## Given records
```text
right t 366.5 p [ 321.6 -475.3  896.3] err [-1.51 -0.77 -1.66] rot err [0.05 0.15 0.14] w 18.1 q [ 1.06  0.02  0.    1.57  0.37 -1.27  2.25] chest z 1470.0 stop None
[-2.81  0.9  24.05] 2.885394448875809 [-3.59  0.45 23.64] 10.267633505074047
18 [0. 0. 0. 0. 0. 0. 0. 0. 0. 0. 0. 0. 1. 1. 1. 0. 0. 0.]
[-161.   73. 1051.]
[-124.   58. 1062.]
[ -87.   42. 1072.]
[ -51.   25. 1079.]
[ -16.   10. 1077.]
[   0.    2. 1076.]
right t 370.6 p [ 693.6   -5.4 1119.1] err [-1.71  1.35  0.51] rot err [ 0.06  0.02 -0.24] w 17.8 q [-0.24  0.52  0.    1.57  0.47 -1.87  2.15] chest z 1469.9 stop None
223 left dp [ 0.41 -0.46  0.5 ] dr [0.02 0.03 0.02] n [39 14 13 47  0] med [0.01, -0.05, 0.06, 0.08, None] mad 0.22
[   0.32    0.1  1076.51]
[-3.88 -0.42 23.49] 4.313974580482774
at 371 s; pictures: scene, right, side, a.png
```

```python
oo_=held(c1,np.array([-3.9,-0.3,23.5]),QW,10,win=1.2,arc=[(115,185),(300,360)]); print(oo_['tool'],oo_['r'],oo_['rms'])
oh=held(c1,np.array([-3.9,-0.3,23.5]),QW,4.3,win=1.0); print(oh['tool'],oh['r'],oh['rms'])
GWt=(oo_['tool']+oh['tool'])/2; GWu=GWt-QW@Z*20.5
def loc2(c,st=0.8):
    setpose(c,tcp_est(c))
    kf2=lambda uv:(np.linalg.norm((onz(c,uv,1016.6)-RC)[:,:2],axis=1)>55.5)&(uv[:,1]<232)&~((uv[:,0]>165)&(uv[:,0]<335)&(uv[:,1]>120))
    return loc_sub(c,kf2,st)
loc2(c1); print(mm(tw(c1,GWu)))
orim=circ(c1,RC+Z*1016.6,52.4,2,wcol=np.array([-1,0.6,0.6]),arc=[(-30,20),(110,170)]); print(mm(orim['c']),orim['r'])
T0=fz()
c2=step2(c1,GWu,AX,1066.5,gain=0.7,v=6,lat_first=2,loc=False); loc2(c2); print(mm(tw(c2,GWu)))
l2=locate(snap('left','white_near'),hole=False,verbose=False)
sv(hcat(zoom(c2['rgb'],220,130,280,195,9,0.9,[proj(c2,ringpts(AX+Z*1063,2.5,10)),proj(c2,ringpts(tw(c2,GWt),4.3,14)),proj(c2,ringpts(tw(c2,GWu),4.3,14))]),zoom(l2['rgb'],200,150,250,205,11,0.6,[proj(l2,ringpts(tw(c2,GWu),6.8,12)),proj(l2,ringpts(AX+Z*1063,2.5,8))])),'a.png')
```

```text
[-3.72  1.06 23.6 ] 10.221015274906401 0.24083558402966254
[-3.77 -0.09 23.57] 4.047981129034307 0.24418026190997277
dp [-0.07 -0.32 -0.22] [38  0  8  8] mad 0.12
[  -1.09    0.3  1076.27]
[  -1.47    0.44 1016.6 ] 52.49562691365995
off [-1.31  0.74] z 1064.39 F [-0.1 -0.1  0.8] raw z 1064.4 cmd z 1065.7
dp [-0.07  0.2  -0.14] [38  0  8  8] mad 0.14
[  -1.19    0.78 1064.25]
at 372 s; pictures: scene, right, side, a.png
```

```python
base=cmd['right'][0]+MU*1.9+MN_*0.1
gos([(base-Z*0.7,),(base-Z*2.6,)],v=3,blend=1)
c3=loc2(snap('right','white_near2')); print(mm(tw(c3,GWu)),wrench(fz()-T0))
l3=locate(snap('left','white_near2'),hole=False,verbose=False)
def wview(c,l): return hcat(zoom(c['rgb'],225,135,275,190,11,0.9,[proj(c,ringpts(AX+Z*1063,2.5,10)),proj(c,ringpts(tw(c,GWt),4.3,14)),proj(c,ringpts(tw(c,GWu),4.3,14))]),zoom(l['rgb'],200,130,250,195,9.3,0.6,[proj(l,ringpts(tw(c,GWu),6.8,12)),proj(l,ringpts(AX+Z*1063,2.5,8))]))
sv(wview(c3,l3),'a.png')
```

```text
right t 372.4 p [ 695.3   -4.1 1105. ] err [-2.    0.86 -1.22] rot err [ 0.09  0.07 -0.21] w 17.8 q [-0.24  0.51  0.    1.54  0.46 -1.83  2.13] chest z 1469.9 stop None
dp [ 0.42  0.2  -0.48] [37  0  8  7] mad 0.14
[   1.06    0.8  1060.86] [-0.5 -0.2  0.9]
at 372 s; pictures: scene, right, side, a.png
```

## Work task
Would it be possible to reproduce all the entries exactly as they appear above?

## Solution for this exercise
```text
right t 366.5 p [ 321.6 -475.3  896.3] err [-1.51 -0.77 -1.66] rot err [0.05 0.15 0.14] w 18.1 q [ 1.06  0.02  0.    1.57  0.37 -1.27  2.25] chest z 1470.0 stop None
[-2.81  0.9  24.05] 2.885394448875809 [-3.59  0.45 23.64] 10.267633505074047
18 [0. 0. 0. 0. 0. 0. 0. 0. 0. 0. 0. 0. 1. 1. 1. 0. 0. 0.]
[-161.   73. 1051.]
[-124.   58. 1062.]
[ -87.   42. 1072.]
[ -51.   25. 1079.]
[ -16.   10. 1077.]
[   0.    2. 1076.]
right t 370.6 p [ 693.6   -5.4 1119.1] err [-1.71  1.35  0.51] rot err [ 0.06  0.02 -0.24] w 17.8 q [-0.24  0.52  0.    1.57  0.47 -1.87  2.15] chest z 1469.9 stop None
223 left dp [ 0.41 -0.46  0.5 ] dr [0.02 0.03 0.02] n [39 14 13 47  0] med [0.01, -0.05, 0.06, 0.08, None] mad 0.22
[   0.32    0.1  1076.51]
[-3.88 -0.42 23.49] 4.313974580482774
at 371 s; pictures: scene, right, side, a.png
```

```python
oo_=held(c1,np.array([-3.9,-0.3,23.5]),QW,10,win=1.2,arc=[(115,185),(300,360)]); print(oo_['tool'],oo_['r'],oo_['rms'])
oh=held(c1,np.array([-3.9,-0.3,23.5]),QW,4.3,win=1.0); print(oh['tool'],oh['r'],oh['rms'])
GWt=(oo_['tool']+oh['tool'])/2; GWu=GWt-QW@Z*20.5
def loc2(c,st=0.8):
    setpose(c,tcp_est(c))
    kf2=lambda uv:(np.linalg.norm((onz(c,uv,1016.6)-RC)[:,:2],axis=1)>55.5)&(uv[:,1]<232)&~((uv[:,0]>165)&(uv[:,0]<335)&(uv[:,1]>120))
    return loc_sub(c,kf2,st)
loc2(c1); print(mm(tw(c1,GWu)))
orim=circ(c1,RC+Z*1016.6,52.4,2,wcol=np.array([-1,0.6,0.6]),arc=[(-30,20),(110,170)]); print(mm(orim['c']),orim['r'])
T0=fz()
c2=step2(c1,GWu,AX,1066.5,gain=0.7,v=6,lat_first=2,loc=False); loc2(c2); print(mm(tw(c2,GWu)))
l2=locate(snap('left','white_near'),hole=False,verbose=False)
sv(hcat(zoom(c2['rgb'],220,130,280,195,9,0.9,[proj(c2,ringpts(AX+Z*1063,2.5,10)),proj(c2,ringpts(tw(c2,GWt),4.3,14)),proj(c2,ringpts(tw(c2,GWu),4.3,14))]),zoom(l2['rgb'],200,150,250,205,11,0.6,[proj(l2,ringpts(tw(c2,GWu),6.8,12)),proj(l2,ringpts(AX+Z*1063,2.5,8))])),'a.png')
```

```text
[-3.72  1.06 23.6 ] 10.221015274906401 0.24083558402966254
[-3.77 -0.09 23.57] 4.047981129034307 0.24418026190997277
dp [-0.07 -0.32 -0.22] [38  0  8  8] mad 0.12
[  -1.09    0.3  1076.27]
[  -1.47    0.44 1016.6 ] 52.49562691365995
off [-1.31  0.74] z 1064.39 F [-0.1 -0.1  0.8] raw z 1064.4 cmd z 1065.7
dp [-0.07  0.2  -0.14] [38  0  8  8] mad 0.14
[  -1.19    0.78 1064.25]
at 372 s; pictures: scene, right, side, a.png
```

```python
base=cmd['right'][0]+MU*1.9+MN_*0.1
gos([(base-Z*0.7,),(base-Z*2.6,)],v=3,blend=1)
c3=loc2(snap('right','white_near2')); print(mm(tw(c3,GWu)),wrench(fz()-T0))
l3=locate(snap('left','white_near2'),hole=False,verbose=False)
def wview(c,l): return hcat(zoom(c['rgb'],225,135,275,190,11,0.9,[proj(c,ringpts(AX+Z*1063,2.5,10)),proj(c,ringpts(tw(c,GWt),4.3,14)),proj(c,ringpts(tw(c,GWu),4.3,14))]),zoom(l['rgb'],200,130,250,195,9.3,0.6,[proj(l,ringpts(tw(c,GWu),6.8,12)),proj(l,ringpts(AX+Z*1063,2.5,8))]))
sv(wview(c3,l3),'a.png')
```

```text
right t 372.4 p [ 695.3   -4.1 1105. ] err [-2.    0.86 -1.22] rot err [ 0.09  0.07 -0.21] w 17.8 q [-0.24  0.51  0.    1.54  0.46 -1.83  2.13] chest z 1469.9 stop None
dp [ 0.42  0.2  -0.48] [37  0  8  7] mad 0.14
[   1.06    0.8  1060.86] [-0.5 -0.2  0.9]
at 372 s; pictures: scene, right, side, a.png
```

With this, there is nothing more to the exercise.